People receive humanitarian aid packages provided by UNRWA from a warehouse in central Gaza City on August 27, 2024. (AFP)
  • US President Joe Biden’s Middle East point man Brett McGurk is in Doha for the talks aimed at halting the 10-month conflict between Israel and Hamas
WASHINGTON: Negotiations on a ceasefire to end the war in Gaza are continuing in Qatar, a US official said Tuesday, after an earlier round of talks wrapped up in Cairo amid growing regional tensions.
US President Joe Biden’s Middle East point man Brett McGurk is in Doha for the talks aimed at halting the 10-month conflict between Israel and Hamas, the official said on condition of anonymity.
Meanwhile, Palestinians displaced by fighting in the Gaza Strip crowded onto the seashore as Israeli forces continued to battle Hamas fighters in central and southern areas, with health officials reporting at least 17 people killed in strikes on Tuesday.
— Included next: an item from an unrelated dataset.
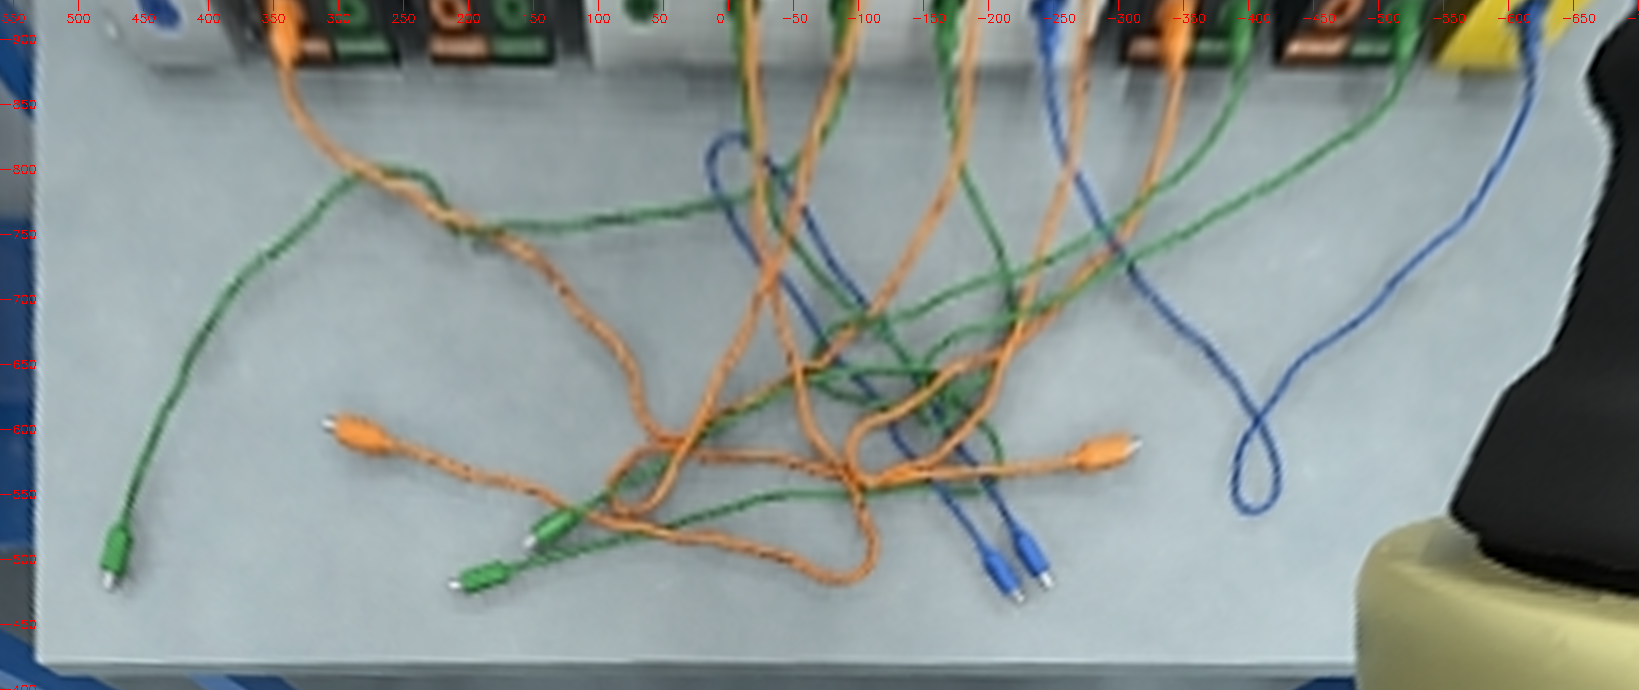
In recent days, Israel has issued several evacuation orders across Gaza, the most since the beginning of the 10-month war, prompting an outcry from Palestinians, the United Nations, and relief officials over the reduction of humanitarian zones and the absence of safe areas.
Residents and displaced families in the southern city of Khan Younis and Deir Al-Balah, in central Gaza, where most of the population is now concentrated, said they have been pushed to live in tents now packed on the beach.